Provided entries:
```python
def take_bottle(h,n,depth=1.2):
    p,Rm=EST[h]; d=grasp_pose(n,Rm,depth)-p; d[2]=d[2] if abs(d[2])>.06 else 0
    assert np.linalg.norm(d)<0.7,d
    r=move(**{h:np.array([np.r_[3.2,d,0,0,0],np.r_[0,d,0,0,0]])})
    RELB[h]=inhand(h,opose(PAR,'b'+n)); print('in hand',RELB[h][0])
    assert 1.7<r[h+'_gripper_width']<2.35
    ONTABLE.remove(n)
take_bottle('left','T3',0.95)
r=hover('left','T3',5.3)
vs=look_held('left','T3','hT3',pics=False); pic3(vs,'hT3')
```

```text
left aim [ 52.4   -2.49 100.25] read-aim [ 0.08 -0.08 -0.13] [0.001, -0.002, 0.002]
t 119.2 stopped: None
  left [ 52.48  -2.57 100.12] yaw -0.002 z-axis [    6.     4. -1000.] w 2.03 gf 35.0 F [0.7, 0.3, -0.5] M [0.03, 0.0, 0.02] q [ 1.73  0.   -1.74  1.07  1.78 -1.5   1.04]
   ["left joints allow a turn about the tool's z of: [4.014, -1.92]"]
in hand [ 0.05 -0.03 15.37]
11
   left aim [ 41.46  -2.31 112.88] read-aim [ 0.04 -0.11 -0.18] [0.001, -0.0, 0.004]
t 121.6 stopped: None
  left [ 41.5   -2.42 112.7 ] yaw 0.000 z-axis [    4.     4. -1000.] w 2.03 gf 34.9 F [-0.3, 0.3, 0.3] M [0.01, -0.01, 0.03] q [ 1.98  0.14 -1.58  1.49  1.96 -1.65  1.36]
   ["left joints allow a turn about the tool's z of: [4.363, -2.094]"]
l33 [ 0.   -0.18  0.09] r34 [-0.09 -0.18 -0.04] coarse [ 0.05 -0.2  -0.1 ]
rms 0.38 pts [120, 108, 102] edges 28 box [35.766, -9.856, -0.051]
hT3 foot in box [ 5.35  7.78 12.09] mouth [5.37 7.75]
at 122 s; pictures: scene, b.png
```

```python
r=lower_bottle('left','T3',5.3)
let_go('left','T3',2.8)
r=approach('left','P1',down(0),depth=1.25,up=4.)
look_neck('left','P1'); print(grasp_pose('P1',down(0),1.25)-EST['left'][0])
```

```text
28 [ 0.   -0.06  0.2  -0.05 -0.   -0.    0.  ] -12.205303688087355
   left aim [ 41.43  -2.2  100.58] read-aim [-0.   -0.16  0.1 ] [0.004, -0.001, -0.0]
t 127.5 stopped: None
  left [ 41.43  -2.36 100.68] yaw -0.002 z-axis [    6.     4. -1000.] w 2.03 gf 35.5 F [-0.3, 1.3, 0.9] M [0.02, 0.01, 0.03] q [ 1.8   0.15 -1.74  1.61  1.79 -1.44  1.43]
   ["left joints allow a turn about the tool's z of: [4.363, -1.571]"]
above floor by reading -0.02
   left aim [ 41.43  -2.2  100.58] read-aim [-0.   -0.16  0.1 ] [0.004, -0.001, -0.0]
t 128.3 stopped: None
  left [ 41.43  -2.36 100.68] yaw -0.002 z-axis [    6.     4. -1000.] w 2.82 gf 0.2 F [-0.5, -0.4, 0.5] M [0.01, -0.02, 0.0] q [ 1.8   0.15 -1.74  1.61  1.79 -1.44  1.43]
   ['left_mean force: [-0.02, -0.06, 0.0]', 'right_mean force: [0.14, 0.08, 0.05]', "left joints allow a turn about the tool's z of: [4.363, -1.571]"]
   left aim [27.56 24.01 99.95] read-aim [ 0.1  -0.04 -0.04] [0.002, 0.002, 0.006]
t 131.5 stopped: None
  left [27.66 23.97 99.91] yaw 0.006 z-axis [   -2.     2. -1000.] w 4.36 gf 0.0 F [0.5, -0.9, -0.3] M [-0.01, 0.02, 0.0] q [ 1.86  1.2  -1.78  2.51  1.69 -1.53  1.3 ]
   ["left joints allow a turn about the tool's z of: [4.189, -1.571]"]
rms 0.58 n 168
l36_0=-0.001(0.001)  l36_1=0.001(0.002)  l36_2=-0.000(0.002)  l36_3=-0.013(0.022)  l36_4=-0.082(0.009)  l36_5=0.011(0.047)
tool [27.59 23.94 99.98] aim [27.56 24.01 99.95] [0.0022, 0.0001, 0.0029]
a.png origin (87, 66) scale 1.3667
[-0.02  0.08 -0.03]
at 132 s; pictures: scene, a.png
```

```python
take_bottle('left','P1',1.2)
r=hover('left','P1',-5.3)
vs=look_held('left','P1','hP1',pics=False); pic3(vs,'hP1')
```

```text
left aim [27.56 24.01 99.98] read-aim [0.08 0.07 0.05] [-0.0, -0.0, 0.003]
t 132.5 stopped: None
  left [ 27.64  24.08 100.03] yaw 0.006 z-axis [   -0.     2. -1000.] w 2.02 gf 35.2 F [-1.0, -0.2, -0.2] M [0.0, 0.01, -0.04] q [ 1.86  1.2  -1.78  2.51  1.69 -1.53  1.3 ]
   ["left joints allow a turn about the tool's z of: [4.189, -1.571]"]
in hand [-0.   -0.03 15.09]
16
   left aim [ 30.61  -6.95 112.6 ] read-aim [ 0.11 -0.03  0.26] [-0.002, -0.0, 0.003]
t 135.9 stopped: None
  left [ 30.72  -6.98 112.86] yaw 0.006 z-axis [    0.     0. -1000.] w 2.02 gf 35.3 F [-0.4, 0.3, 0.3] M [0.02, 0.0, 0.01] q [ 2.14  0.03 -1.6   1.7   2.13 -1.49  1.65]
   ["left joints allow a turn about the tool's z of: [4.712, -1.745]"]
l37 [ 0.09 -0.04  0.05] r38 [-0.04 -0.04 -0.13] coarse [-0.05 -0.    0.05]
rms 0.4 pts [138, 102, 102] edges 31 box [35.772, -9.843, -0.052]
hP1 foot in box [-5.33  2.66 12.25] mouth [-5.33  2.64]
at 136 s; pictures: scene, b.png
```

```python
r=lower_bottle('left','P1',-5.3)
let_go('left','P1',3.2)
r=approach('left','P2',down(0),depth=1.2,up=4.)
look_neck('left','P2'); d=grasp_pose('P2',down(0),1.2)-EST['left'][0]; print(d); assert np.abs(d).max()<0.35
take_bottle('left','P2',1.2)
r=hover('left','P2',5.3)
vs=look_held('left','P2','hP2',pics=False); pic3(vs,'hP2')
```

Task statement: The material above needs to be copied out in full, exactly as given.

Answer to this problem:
```python
def take_bottle(h,n,depth=1.2):
    p,Rm=EST[h]; d=grasp_pose(n,Rm,depth)-p; d[2]=d[2] if abs(d[2])>.06 else 0
    assert np.linalg.norm(d)<0.7,d
    r=move(**{h:np.array([np.r_[3.2,d,0,0,0],np.r_[0,d,0,0,0]])})
    RELB[h]=inhand(h,opose(PAR,'b'+n)); print('in hand',RELB[h][0])
    assert 1.7<r[h+'_gripper_width']<2.35
    ONTABLE.remove(n)
take_bottle('left','T3',0.95)
r=hover('left','T3',5.3)
vs=look_held('left','T3','hT3',pics=False); pic3(vs,'hT3')
```

```text
left aim [ 52.4   -2.49 100.25] read-aim [ 0.08 -0.08 -0.13] [0.001, -0.002, 0.002]
t 119.2 stopped: None
  left [ 52.48  -2.57 100.12] yaw -0.002 z-axis [    6.     4. -1000.] w 2.03 gf 35.0 F [0.7, 0.3, -0.5] M [0.03, 0.0, 0.02] q [ 1.73  0.   -1.74  1.07  1.78 -1.5   1.04]
   ["left joints allow a turn about the tool's z of: [4.014, -1.92]"]
in hand [ 0.05 -0.03 15.37]
11
   left aim [ 41.46  -2.31 112.88] read-aim [ 0.04 -0.11 -0.18] [0.001, -0.0, 0.004]
t 121.6 stopped: None
  left [ 41.5   -2.42 112.7 ] yaw 0.000 z-axis [    4.     4. -1000.] w 2.03 gf 34.9 F [-0.3, 0.3, 0.3] M [0.01, -0.01, 0.03] q [ 1.98  0.14 -1.58  1.49  1.96 -1.65  1.36]
   ["left joints allow a turn about the tool's z of: [4.363, -2.094]"]
l33 [ 0.   -0.18  0.09] r34 [-0.09 -0.18 -0.04] coarse [ 0.05 -0.2  -0.1 ]
rms 0.38 pts [120, 108, 102] edges 28 box [35.766, -9.856, -0.051]
hT3 foot in box [ 5.35  7.78 12.09] mouth [5.37 7.75]
at 122 s; pictures: scene, b.png
```

```python
r=lower_bottle('left','T3',5.3)
let_go('left','T3',2.8)
r=approach('left','P1',down(0),depth=1.25,up=4.)
look_neck('left','P1'); print(grasp_pose('P1',down(0),1.25)-EST['left'][0])
```

```text
28 [ 0.   -0.06  0.2  -0.05 -0.   -0.    0.  ] -12.205303688087355
   left aim [ 41.43  -2.2  100.58] read-aim [-0.   -0.16  0.1 ] [0.004, -0.001, -0.0]
t 127.5 stopped: None
  left [ 41.43  -2.36 100.68] yaw -0.002 z-axis [    6.     4. -1000.] w 2.03 gf 35.5 F [-0.3, 1.3, 0.9] M [0.02, 0.01, 0.03] q [ 1.8   0.15 -1.74  1.61  1.79 -1.44  1.43]
   ["left joints allow a turn about the tool's z of: [4.363, -1.571]"]
above floor by reading -0.02
   left aim [ 41.43  -2.2  100.58] read-aim [-0.   -0.16  0.1 ] [0.004, -0.001, -0.0]
t 128.3 stopped: None
  left [ 41.43  -2.36 100.68] yaw -0.002 z-axis [    6.     4. -1000.] w 2.82 gf 0.2 F [-0.5, -0.4, 0.5] M [0.01, -0.02, 0.0] q [ 1.8   0.15 -1.74  1.61  1.79 -1.44  1.43]
   ['left_mean force: [-0.02, -0.06, 0.0]', 'right_mean force: [0.14, 0.08, 0.05]', "left joints allow a turn about the tool's z of: [4.363, -1.571]"]
   left aim [27.56 24.01 99.95] read-aim [ 0.1  -0.04 -0.04] [0.002, 0.002, 0.006]
t 131.5 stopped: None
  left [27.66 23.97 99.91] yaw 0.006 z-axis [   -2.     2. -1000.] w 4.36 gf 0.0 F [0.5, -0.9, -0.3] M [-0.01, 0.02, 0.0] q [ 1.86  1.2  -1.78  2.51  1.69 -1.53  1.3 ]
   ["left joints allow a turn about the tool's z of: [4.189, -1.571]"]
rms 0.58 n 168
l36_0=-0.001(0.001)  l36_1=0.001(0.002)  l36_2=-0.000(0.002)  l36_3=-0.013(0.022)  l36_4=-0.082(0.009)  l36_5=0.011(0.047)
tool [27.59 23.94 99.98] aim [27.56 24.01 99.95] [0.0022, 0.0001, 0.0029]
a.png origin (87, 66) scale 1.3667
[-0.02  0.08 -0.03]
at 132 s; pictures: scene, a.png
```

```python
take_bottle('left','P1',1.2)
r=hover('left','P1',-5.3)
vs=look_held('left','P1','hP1',pics=False); pic3(vs,'hP1')
```

```text
left aim [27.56 24.01 99.98] read-aim [0.08 0.07 0.05] [-0.0, -0.0, 0.003]
t 132.5 stopped: None
  left [ 27.64  24.08 100.03] yaw 0.006 z-axis [   -0.     2. -1000.] w 2.02 gf 35.2 F [-1.0, -0.2, -0.2] M [0.0, 0.01, -0.04] q [ 1.86  1.2  -1.78  2.51  1.69 -1.53  1.3 ]
   ["left joints allow a turn about the tool's z of: [4.189, -1.571]"]
in hand [-0.   -0.03 15.09]
16
   left aim [ 30.61  -6.95 112.6 ] read-aim [ 0.11 -0.03  0.26] [-0.002, -0.0, 0.003]
t 135.9 stopped: None
  left [ 30.72  -6.98 112.86] yaw 0.006 z-axis [    0.     0. -1000.] w 2.02 gf 35.3 F [-0.4, 0.3, 0.3] M [0.02, 0.0, 0.01] q [ 2.14  0.03 -1.6   1.7   2.13 -1.49  1.65]
   ["left joints allow a turn about the tool's z of: [4.712, -1.745]"]
l37 [ 0.09 -0.04  0.05] r38 [-0.04 -0.04 -0.13] coarse [-0.05 -0.    0.05]
rms 0.4 pts [138, 102, 102] edges 31 box [35.772, -9.843, -0.052]
hP1 foot in box [-5.33  2.66 12.25] mouth [-5.33  2.64]
at 136 s; pictures: scene, b.png
```

```python
r=lower_bottle('left','P1',-5.3)
let_go('left','P1',3.2)
r=approach('left','P2',down(0),depth=1.2,up=4.)
look_neck('left','P2'); d=grasp_pose('P2',down(0),1.2)-EST['left'][0]; print(d); assert np.abs(d).max()<0.35
take_bottle('left','P2',1.2)
r=hover('left','P2',5.3)
vs=look_held('left','P2','hP2',pics=False); pic3(vs,'hP2')
```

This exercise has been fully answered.